About 06:0, the PA system informed us that the launch was on, that roll-out would be at 06:30 as planned and that we weren’t in for an airshow: “There will be no wing-walking and no planes flying upside down. At least we hope not.”
06:20 saw the first chase plane - a small propeller plane - take off. Then the main character arrived on stage. The White Knight / SpaceShipOne (WK/SS1) combo looks way, way better in real life than in pictures. Extremely graceful, like a seagull. They rolled slowly down a taxiway in front of the audience - it couldn’t have been more than 200 feet from the barrier - and turned to face the wind. The tanks were topped off, and off they went, followed by another chase plane.
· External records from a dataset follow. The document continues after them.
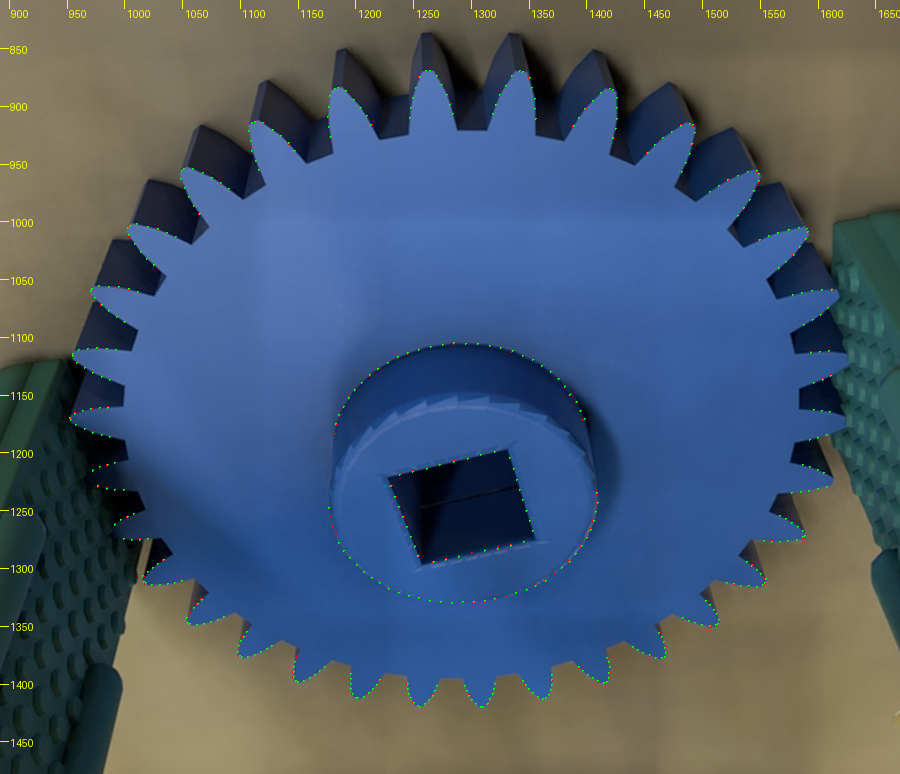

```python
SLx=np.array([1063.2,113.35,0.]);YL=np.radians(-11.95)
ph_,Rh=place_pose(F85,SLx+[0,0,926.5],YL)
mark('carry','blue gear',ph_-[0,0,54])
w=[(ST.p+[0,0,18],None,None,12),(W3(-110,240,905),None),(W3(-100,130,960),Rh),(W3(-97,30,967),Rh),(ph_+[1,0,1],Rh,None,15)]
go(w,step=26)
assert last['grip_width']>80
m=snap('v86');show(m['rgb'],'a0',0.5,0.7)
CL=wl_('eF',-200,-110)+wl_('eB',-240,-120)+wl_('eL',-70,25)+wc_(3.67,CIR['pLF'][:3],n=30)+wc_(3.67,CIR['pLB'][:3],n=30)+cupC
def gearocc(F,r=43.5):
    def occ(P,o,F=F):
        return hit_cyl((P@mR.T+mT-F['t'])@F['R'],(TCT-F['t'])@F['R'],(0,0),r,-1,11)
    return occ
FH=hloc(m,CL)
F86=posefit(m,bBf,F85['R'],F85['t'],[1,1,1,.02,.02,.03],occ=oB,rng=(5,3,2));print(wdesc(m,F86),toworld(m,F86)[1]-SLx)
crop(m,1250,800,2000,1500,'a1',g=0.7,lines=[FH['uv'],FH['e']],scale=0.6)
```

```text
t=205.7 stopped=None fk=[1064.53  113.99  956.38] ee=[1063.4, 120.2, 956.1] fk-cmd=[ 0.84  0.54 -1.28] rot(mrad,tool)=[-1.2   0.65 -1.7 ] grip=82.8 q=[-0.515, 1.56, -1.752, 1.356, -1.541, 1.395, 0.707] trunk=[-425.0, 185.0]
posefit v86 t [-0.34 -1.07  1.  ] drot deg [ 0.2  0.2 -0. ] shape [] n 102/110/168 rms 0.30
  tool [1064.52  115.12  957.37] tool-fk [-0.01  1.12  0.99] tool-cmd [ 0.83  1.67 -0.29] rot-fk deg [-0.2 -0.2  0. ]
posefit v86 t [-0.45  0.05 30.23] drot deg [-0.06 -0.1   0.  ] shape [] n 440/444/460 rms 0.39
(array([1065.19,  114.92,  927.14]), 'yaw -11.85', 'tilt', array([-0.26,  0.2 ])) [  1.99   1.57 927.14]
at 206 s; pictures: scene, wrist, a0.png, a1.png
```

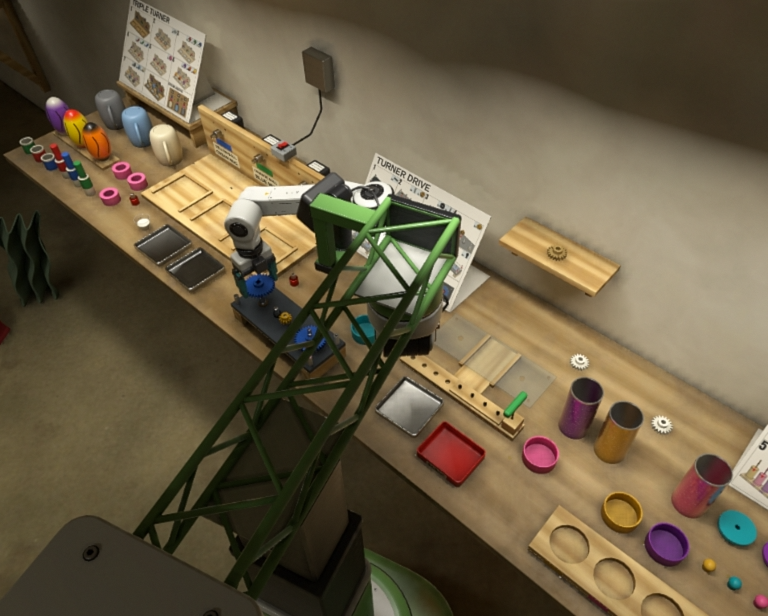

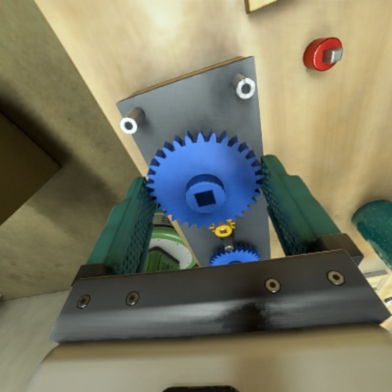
Very undramatic, yet not at all anticlimactic. The crowd, at this point, was cheering and yelling stuff like “Fly straight, you bastard!” (Of course, was too cool for stuff like that. OK, so maybe I weren’t.)
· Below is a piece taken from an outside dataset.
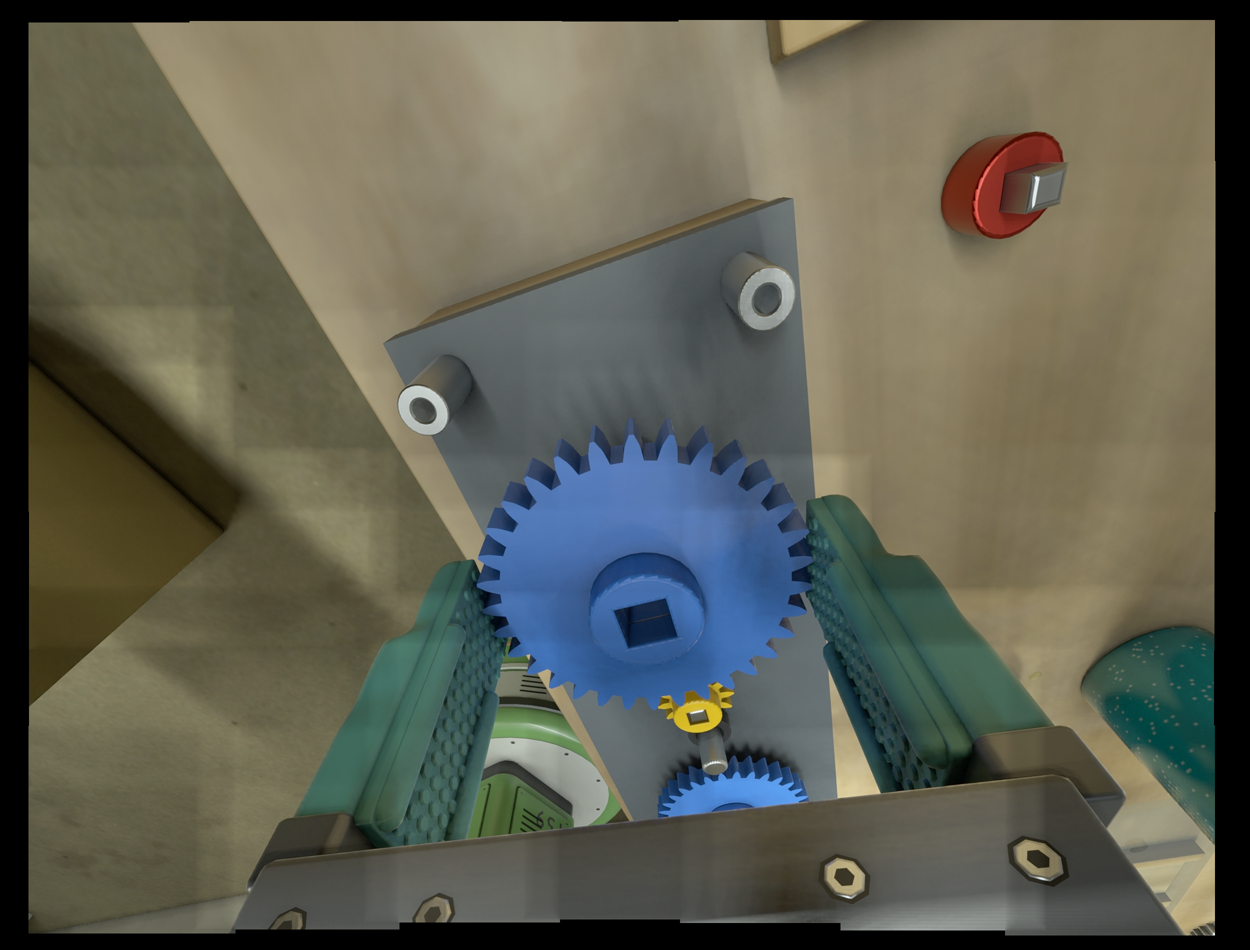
The next 50 minutes or so was spent gaining altitude. The WK/SS1 circled over the airport, climbing. A third chaseplane - an Alphajet - took off.
As the WK/SS1 neared launch altitude, they became invisible to the naked eye, but we could follow them by their contrails. Then they moved east from the airport into the restricted space over the desert, and we could no longer see even the contrails. In effect, we were looking into the sun, trying to pick the planes out of the haze.
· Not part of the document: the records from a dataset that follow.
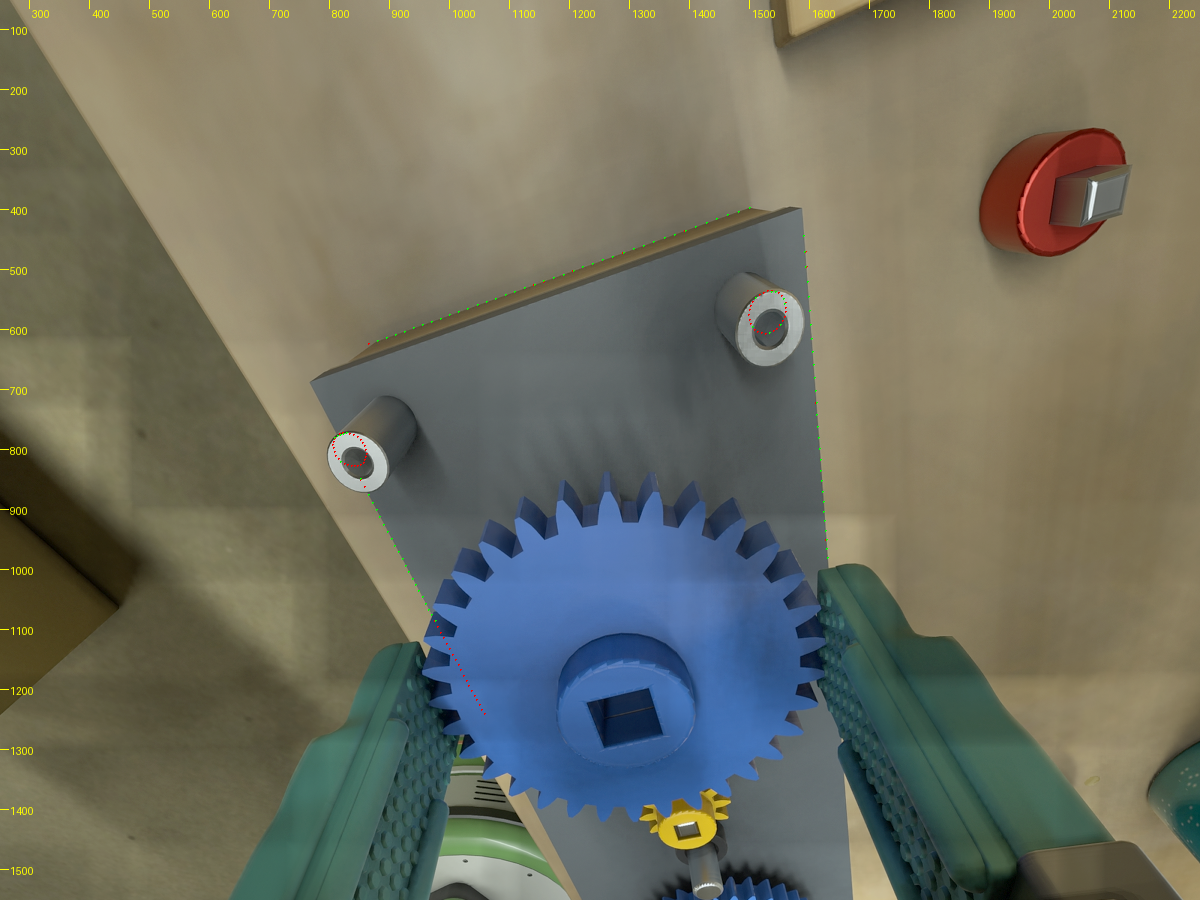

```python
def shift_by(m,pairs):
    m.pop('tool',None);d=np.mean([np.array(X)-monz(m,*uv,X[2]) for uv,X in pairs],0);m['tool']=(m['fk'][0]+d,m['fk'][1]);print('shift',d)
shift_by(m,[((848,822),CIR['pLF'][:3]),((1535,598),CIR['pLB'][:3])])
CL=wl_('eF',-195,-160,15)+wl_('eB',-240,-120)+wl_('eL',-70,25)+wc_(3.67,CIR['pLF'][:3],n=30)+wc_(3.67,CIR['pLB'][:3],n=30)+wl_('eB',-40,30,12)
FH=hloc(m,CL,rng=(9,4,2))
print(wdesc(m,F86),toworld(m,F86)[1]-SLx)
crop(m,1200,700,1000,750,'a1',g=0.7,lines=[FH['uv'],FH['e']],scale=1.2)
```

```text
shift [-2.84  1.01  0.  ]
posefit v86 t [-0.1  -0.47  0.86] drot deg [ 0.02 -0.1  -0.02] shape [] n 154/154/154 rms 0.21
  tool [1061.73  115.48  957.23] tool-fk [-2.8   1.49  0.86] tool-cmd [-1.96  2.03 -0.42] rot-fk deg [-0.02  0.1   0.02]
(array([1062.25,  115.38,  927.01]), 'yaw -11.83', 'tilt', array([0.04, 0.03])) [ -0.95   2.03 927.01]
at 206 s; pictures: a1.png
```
Then a small smoketrail appeared a couple of fingerwidths under the sun: SS1’s engine started. That thing moves. Shooting straight up, it covered a huge arc of sky in the 80 seconds the engine burned. Like watching a bottle rocket, but one that keeps going and going… The smoketrail grew and grew and grew and then stopped and started to dissipate. A little while later, a very satisfying sonic boom could be heard. Like idiots, we were all looking skyward, even though we knew we couldn’t possibly see a damn thing.
As SS1 performed its reentry dive, it joined up with the chase planes one by one, so at one time it was leading a 4-plane formation before it finally touched down to whoops and cheers. White Knight flew in to buzz the crowd - they got a well-deserved cheer, too.
And that was that. SS1 was towed (Incidentally, by a Ford pick-up truck. As someone said: “This is most definitely an American project!”) in front of the audience with the pilot, Michael Melvill, standing on top, looking like someone who was having a really, really, really good day. As well he should.
I so bloody hope the pics come out OK…
To an old phart who watched the moon landing as a kid, this is just the coolest thing ever!
Thanks for the report SN!
Brian
Oh, same here. I had to wipe a tear or two from my eye today.
Does this mean they’re going to try to do it again within 2 weeks?!? That would mean that they win right?
Rutan hasn’t submitted formal notification that they’re going for the attempt. Best guess is that he’s going to try and sync it somehow with the anniversary of the Apollo 11 landing which was on July 20th, IIRC.